I reviewed the governor’s Final Budget Summary report, and found some budget shuck and jive:  More than $67 million was loaned from the Beverage Container Recycling Account to the Air Pollution Control Account and $15.2 million from Motor Vehicle Account in 2007-08 for AB 32 (climate change) related activities.  It is unclear how much money was actually spent, though according to the Air Resources Board published data, its AB 32-related expenditures for 2007-08 and 2008-09 totaled $64,083,681.

Closing the budget gap in California may appear to have occurred, but it’s really only a mole game.

Leaders in California have done little or nothing in the way of creating jobs – private sector jobs. In fact, while government agencies are actively and very publicly forcing lower-level state employees to take furlough days without pay, the state is still hiring workers.

“Controlling state spending” is an expression casually tossed around by the people who have the power to do something about it, but have not. Last year, in an attempt to appear to be combating the budget deficit, California leadership furloughed state employees, issued IOUs, and sat idly by as the state’s credit rating dropped to the lowest in the country, while our unemployment rose to 12.3 percent — one of the highest in the country.

It is not a stretch to say that all state agencies are probably employing some unnecessary and unproductive workers.  Of the state employees with whom I am acquainted, most readily admit that this is true. They also admit that the state continues to hire workers, while simultaneously furloughing others, a topic curiously omitted from the governor’s speech.

The elephant in the California budget

One of the most necessary changes is addressing how the state “earns” revenue. Currently revenue is tied to the wealthiest of the state’s residents and businesses through taxation. Even in the state’s budget summary, the budget gap is casually explained away, “because the state’s income tax system relies disproportionately on the very high-end earners.” The surge in revenues in 1998-99 resulted in massive and unsustainable new spending commitments. “When revenue declined, the state relied mostly on one-time measures such as borrowing, to temporarily reduce spending without cutting back underlying program commitments. Thus, the structural deficit was born.”

State spending and subsequent borrowing increased even beyond population growth and inflation. And increased spending is attributed to the repayment of bad debt incurred during budget crisis time.

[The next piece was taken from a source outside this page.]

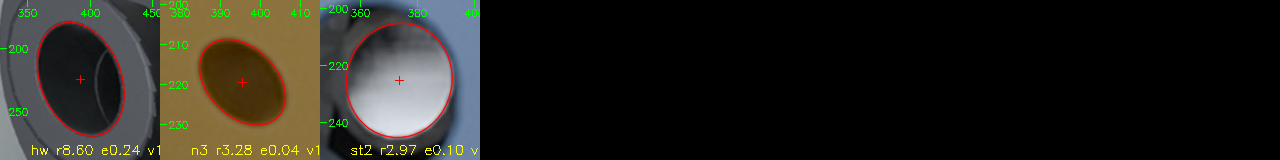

California not only has one of the highest unemployment rates in the nation, two California counties, San Bernardino and Riverside counties, have the highest unemployment rate in the nation for such large population areas. Only Detroit has a higher unemployment rate. The governor’s proposed $500 million for job training would be better spent cutting business taxes and/or regulatory measures in those counties. Training programs do little to stimulate employment – other than for the people hired to administer the program.

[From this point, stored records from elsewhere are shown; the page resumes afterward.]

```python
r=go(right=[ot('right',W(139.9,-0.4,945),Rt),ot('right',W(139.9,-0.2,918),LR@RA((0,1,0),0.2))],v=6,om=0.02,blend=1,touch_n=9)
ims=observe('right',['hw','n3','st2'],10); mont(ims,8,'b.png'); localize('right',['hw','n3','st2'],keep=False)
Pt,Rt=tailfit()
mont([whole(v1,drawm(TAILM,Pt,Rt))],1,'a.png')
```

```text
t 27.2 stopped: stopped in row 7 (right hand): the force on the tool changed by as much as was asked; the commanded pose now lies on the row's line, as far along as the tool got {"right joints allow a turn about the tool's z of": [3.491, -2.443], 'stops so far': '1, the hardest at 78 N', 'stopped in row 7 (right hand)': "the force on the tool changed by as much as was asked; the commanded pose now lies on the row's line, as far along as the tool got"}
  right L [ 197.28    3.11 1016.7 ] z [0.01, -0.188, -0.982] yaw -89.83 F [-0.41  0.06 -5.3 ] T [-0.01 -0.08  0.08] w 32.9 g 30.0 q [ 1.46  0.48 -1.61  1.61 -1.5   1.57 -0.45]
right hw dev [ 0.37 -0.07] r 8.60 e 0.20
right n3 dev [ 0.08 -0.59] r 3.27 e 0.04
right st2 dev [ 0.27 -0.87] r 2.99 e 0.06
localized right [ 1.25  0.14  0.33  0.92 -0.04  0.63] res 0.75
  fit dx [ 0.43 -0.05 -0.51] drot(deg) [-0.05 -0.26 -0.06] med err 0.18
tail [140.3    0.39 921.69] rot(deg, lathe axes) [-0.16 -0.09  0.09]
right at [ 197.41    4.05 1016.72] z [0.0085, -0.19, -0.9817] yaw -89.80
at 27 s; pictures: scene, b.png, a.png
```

As the state only goes deeper into debt, many taxpayers wonder who is driving this bus. No one at the top seems capable of making substantive changes and instead, the rhetoric and irresponsible spending continues, as exemplified in the 2009 enacted budget summary: “As the recession deepened throughout the spring, it eroded revenues and put additional pressure on spending, especially in those areas most sensitive to economic downturns like Health and Human Services. The amendments to the Budget Act of 2009 address the additional budget gap of $24 billion that resulted from the deepening recession.”

California’s leaders are still blaming our budget deficit on the recession, and not on spending, out of control entitlements, pensions run amok and bad debt. The recession has increased the deficit because of lost tax revenue however, the real area in need of change is spending. State spending has to be curbed, cuts need to be made to entitlement programs, public pension plans must be reigned in, revenue cannot be tied exclusively to the state’s wealthiest citizens, true stimulus must occur though tax cuts and incentives to small, medium and large businesses, and the state must put an end to the regulatory barriers that prevent private sector job growth.

Budget cutting is a discipline that most of the state’s residents already know far too well; now California legislators must use discipline, and finally do what’s best for the survival of the once Golden State.